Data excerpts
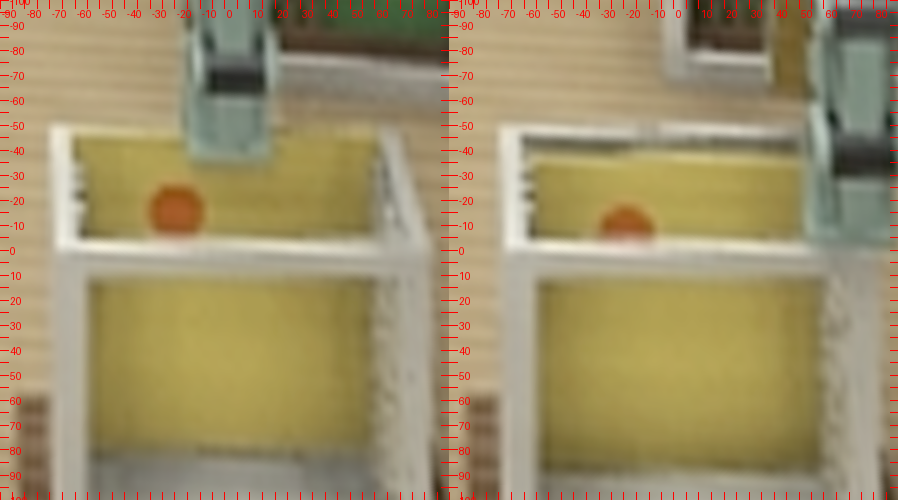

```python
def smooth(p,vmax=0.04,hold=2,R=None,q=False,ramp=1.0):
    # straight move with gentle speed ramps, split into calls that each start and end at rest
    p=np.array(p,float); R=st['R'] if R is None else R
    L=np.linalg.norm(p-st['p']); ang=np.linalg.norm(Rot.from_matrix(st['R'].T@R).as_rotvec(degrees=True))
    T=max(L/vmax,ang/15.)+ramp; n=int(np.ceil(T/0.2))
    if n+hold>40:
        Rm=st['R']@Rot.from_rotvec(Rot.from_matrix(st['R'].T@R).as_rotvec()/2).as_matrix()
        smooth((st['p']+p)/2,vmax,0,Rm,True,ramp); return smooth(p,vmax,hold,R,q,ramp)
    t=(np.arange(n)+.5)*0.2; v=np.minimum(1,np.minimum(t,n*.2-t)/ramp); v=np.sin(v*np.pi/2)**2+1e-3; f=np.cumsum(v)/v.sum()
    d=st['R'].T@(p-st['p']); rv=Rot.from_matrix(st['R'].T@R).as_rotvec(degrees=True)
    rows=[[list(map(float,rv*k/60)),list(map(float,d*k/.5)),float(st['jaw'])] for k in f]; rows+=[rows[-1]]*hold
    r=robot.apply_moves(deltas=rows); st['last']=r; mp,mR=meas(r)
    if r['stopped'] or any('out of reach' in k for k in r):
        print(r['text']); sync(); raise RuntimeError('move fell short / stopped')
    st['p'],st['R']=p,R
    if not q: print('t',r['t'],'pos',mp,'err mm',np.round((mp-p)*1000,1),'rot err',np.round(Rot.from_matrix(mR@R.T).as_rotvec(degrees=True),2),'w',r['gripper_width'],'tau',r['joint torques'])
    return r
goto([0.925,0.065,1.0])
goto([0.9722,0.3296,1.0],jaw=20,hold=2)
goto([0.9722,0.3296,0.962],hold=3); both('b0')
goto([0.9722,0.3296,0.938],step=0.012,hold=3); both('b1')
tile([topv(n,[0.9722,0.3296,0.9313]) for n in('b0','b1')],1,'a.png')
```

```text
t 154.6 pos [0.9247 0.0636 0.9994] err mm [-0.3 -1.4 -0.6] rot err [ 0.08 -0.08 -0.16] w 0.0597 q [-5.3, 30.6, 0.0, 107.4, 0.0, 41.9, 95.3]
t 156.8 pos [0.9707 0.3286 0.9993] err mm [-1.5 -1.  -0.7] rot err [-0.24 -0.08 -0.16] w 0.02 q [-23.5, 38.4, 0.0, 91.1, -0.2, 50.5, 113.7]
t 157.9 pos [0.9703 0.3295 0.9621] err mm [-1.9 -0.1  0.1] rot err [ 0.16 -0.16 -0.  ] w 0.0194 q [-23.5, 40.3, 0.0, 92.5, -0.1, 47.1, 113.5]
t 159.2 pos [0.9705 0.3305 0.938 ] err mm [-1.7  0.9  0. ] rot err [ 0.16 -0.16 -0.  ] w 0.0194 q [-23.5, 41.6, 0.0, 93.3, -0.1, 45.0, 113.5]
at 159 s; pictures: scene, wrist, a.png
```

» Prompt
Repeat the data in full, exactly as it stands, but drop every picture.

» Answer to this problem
```python
def smooth(p,vmax=0.04,hold=2,R=None,q=False,ramp=1.0):
    # straight move with gentle speed ramps, split into calls that each start and end at rest
    p=np.array(p,float); R=st['R'] if R is None else R
    L=np.linalg.norm(p-st['p']); ang=np.linalg.norm(Rot.from_matrix(st['R'].T@R).as_rotvec(degrees=True))
    T=max(L/vmax,ang/15.)+ramp; n=int(np.ceil(T/0.2))
    if n+hold>40:
        Rm=st['R']@Rot.from_rotvec(Rot.from_matrix(st['R'].T@R).as_rotvec()/2).as_matrix()
        smooth((st['p']+p)/2,vmax,0,Rm,True,ramp); return smooth(p,vmax,hold,R,q,ramp)
    t=(np.arange(n)+.5)*0.2; v=np.minimum(1,np.minimum(t,n*.2-t)/ramp); v=np.sin(v*np.pi/2)**2+1e-3; f=np.cumsum(v)/v.sum()
    d=st['R'].T@(p-st['p']); rv=Rot.from_matrix(st['R'].T@R).as_rotvec(degrees=True)
    rows=[[list(map(float,rv*k/60)),list(map(float,d*k/.5)),float(st['jaw'])] for k in f]; rows+=[rows[-1]]*hold
    r=robot.apply_moves(deltas=rows); st['last']=r; mp,mR=meas(r)
    if r['stopped'] or any('out of reach' in k for k in r):
        print(r['text']); sync(); raise RuntimeError('move fell short / stopped')
    st['p'],st['R']=p,R
    if not q: print('t',r['t'],'pos',mp,'err mm',np.round((mp-p)*1000,1),'rot err',np.round(Rot.from_matrix(mR@R.T).as_rotvec(degrees=True),2),'w',r['gripper_width'],'tau',r['joint torques'])
    return r
goto([0.925,0.065,1.0])
goto([0.9722,0.3296,1.0],jaw=20,hold=2)
goto([0.9722,0.3296,0.962],hold=3); both('b0')
goto([0.9722,0.3296,0.938],step=0.012,hold=3); both('b1')
tile([topv(n,[0.9722,0.3296,0.9313]) for n in('b0','b1')],1,'a.png')
```

```text
t 154.6 pos [0.9247 0.0636 0.9994] err mm [-0.3 -1.4 -0.6] rot err [ 0.08 -0.08 -0.16] w 0.0597 q [-5.3, 30.6, 0.0, 107.4, 0.0, 41.9, 95.3]
t 156.8 pos [0.9707 0.3286 0.9993] err mm [-1.5 -1.  -0.7] rot err [-0.24 -0.08 -0.16] w 0.02 q [-23.5, 38.4, 0.0, 91.1, -0.2, 50.5, 113.7]
t 157.9 pos [0.9703 0.3295 0.9621] err mm [-1.9 -0.1  0.1] rot err [ 0.16 -0.16 -0.  ] w 0.0194 q [-23.5, 40.3, 0.0, 92.5, -0.1, 47.1, 113.5]
t 159.2 pos [0.9705 0.3305 0.938 ] err mm [-1.7  0.9  0. ] rot err [ 0.16 -0.16 -0.  ] w 0.0194 q [-23.5, 41.6, 0.0, 93.3, -0.1, 45.0, 113.5]
at 159 s; pictures: scene, wrist, a.png
```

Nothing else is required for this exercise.